Review of “Chariots of God” (Cairns)

Chariots of God by Alan Cairns, Greenville, SC., Ambassador-Emerald International, 2000, 316 pages, paperback, $

This book, subtitled, “God’s Law in relation to the Cross and the Christian,” contains messages edited for publication by a very capable Presbyterian minister from Greenville, S. Carolina. The book is full of thoughtful content, and would make a useful guide on how to write good sermons.

But dispensationalists would find problems with it. First, Cairns slices the Law into the usual three divisions of moral, ceremonial, and civil (p.28). This procedure would be fine except for the fact that Cairns wishes to keep the moral aspect, but cast off the other two. But the Law is a unit (Jam. 2:10; Gal. 3:10).
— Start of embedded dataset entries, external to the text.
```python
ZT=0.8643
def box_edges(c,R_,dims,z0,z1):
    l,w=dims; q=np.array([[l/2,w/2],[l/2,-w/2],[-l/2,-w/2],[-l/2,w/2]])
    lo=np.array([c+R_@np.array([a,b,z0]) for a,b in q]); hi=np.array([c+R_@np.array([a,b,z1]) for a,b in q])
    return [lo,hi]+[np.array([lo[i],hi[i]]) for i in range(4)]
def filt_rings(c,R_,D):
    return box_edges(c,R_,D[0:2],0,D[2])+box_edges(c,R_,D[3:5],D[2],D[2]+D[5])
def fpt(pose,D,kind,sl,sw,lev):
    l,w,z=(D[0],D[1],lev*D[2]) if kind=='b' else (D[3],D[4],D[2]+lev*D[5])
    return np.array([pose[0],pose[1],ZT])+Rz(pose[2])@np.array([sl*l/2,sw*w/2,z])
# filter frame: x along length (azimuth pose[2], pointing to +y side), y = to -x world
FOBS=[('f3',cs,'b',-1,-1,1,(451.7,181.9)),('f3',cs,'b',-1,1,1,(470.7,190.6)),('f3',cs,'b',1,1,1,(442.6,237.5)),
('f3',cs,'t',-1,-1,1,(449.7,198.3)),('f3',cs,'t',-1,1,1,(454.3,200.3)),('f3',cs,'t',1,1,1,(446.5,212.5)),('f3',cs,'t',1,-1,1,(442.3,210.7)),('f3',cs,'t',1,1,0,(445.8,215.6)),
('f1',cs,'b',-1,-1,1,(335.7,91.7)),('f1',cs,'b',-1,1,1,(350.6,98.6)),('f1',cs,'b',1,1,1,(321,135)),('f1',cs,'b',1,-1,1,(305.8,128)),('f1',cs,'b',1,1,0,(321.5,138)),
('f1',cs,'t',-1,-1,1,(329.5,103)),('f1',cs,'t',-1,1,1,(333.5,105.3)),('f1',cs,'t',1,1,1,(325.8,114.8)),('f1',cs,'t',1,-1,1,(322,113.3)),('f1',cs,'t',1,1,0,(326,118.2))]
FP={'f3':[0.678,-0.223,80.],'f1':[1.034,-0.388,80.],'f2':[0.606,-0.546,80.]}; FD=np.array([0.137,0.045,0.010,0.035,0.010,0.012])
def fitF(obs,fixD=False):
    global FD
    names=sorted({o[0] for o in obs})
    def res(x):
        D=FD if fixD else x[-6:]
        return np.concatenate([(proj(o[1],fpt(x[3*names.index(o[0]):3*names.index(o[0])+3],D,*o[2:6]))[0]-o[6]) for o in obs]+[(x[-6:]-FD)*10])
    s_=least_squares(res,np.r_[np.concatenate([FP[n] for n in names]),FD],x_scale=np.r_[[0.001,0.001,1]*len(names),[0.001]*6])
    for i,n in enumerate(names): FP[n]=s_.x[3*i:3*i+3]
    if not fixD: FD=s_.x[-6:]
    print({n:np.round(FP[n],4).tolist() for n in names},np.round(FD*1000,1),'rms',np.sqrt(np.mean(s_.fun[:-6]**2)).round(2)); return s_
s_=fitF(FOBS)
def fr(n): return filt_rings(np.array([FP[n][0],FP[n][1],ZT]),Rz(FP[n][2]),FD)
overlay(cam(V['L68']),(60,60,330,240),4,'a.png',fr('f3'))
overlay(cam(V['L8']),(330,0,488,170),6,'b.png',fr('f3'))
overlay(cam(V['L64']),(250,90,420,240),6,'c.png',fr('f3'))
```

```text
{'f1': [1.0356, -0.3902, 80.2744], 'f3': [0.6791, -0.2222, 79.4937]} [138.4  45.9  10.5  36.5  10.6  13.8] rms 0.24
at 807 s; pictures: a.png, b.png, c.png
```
The work suffers from Cairns’ fast-shuffling in his usage of the term “law.” He makes the moral aspects of the Mosaic code to be equivalent to the sense of moral responsibility within fallen Gentiles (Rom. 2:14-15), which does not allow for the noetic effects of sin. This equivocation is crucial for his position that the moral law is still operative for Christians, even when one is directly told it is not (Rom. 6:14-15; 2 Cor. 3:7-11; Gal. 3:24-25). Cairns believes that the law has been abrogated as a covenant, but not as a commandment (p.76). As proof of this he states that Romans 6:15 teaches that the law is still in operation, rather than it saying that a Christian ought not sin because he is no longer under the commandment of the law (cf. 1 Cor.15:56b)! He makes Jesus’ reference to the law in Matthew 5:17-18 to mean the moral precepts alone, thus excluding the OT prophetic testimony (p. 29). Likewise, James 1:25 is interpreted as only the moral law which Christians are still to observe as a rule of life (pp.70-71). Throughout the book the impression is given that the moral code of Moses’ Law is the sole means of men knowing God’s standards of righteousness.

On page 34 Cairns insists, “Only if [God] changed could His law change. The great issues of the Ten Commandments are not matters that change….” But when dealing with the sabbath he finds no problem with stating, “the Lord changed the sabbath for Christians from the seventh to the first day of the week.” (p.199). Presumably, Cairns does not hold with stoning anyone who works on a Sunday? (Num. 15:32-36). Contrary to the OT, he converts the weekly sabbath into a day of worship (p.202).

While dispensationalists can benefit from some of the ethical teachings in the book, it unfortunately contains a large amount of eisegesis and pretextual exposition.